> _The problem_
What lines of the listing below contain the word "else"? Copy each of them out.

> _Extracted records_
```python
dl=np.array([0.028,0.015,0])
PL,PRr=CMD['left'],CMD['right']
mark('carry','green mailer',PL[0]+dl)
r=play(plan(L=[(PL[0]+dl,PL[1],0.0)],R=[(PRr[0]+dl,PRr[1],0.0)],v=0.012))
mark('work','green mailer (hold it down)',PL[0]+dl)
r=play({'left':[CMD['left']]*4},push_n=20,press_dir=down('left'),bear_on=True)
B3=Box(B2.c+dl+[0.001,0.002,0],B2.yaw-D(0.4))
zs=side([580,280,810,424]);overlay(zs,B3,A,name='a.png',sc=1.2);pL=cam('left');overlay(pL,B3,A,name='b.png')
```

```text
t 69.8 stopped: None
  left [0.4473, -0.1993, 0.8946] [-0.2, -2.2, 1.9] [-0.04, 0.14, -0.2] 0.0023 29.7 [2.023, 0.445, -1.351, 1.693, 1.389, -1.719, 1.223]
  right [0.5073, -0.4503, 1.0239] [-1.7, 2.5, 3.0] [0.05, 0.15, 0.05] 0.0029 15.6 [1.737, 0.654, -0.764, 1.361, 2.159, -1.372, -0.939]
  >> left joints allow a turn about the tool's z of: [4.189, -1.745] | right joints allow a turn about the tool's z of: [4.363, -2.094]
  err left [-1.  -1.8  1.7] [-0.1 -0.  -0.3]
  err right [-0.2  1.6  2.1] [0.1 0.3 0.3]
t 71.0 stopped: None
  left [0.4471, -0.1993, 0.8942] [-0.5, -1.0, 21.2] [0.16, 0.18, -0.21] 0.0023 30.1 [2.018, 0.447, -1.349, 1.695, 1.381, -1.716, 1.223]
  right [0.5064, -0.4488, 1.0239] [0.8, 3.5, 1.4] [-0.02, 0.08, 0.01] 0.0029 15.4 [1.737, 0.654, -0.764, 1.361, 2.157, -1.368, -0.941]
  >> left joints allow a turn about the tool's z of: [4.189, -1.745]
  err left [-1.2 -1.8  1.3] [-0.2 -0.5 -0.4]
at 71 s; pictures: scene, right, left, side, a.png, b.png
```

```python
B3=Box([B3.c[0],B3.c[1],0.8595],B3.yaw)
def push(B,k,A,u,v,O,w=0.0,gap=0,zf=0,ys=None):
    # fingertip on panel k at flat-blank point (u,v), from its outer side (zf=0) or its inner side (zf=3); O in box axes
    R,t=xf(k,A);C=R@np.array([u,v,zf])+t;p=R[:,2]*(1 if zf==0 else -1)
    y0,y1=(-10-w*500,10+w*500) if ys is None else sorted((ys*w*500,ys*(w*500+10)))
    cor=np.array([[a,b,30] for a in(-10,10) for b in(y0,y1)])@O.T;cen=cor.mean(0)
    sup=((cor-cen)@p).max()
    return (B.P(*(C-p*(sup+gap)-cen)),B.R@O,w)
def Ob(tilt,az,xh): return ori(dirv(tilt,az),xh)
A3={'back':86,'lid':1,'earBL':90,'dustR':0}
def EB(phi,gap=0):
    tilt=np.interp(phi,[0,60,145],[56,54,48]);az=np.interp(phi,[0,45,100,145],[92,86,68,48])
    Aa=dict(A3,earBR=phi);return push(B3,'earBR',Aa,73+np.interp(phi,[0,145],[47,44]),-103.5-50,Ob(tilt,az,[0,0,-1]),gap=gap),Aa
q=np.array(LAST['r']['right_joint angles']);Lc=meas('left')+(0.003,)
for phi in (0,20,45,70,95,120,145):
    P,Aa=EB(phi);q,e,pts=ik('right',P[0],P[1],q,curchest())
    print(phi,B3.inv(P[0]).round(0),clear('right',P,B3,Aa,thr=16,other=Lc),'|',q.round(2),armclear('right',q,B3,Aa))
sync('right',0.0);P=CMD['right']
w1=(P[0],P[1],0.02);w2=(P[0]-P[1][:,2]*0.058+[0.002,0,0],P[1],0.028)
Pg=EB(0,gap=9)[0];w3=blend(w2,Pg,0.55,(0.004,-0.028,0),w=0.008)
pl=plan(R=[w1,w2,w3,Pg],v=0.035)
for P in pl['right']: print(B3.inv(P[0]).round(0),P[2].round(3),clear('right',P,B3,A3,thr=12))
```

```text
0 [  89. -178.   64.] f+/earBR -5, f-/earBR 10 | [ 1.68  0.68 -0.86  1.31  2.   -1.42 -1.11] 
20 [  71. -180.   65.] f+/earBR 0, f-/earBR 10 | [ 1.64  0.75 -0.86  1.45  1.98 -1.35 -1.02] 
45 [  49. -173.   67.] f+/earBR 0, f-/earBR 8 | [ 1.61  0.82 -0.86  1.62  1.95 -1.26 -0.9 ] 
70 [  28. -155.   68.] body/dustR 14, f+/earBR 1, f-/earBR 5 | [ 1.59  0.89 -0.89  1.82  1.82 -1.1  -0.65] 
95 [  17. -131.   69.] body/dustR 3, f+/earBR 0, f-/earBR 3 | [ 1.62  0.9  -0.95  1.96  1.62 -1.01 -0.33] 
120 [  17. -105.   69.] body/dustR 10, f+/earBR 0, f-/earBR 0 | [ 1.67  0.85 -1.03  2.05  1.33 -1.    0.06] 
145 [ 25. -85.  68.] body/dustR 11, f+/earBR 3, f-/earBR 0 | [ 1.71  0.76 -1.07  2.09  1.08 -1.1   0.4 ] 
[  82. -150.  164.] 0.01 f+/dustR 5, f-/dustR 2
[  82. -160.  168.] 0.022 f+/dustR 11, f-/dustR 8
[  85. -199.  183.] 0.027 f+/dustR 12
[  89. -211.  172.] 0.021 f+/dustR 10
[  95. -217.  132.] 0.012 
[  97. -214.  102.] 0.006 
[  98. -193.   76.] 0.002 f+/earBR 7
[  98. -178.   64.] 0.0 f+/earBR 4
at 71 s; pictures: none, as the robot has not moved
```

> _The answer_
    R,t=xf(k,A);C=R@np.array([u,v,zf])+t;p=R[:,2]*(1 if zf==0 else -1)
    y0,y1=(-10-w*500,10+w*500) if ys is None else sorted((ys*w*500,ys*(w*500+10)))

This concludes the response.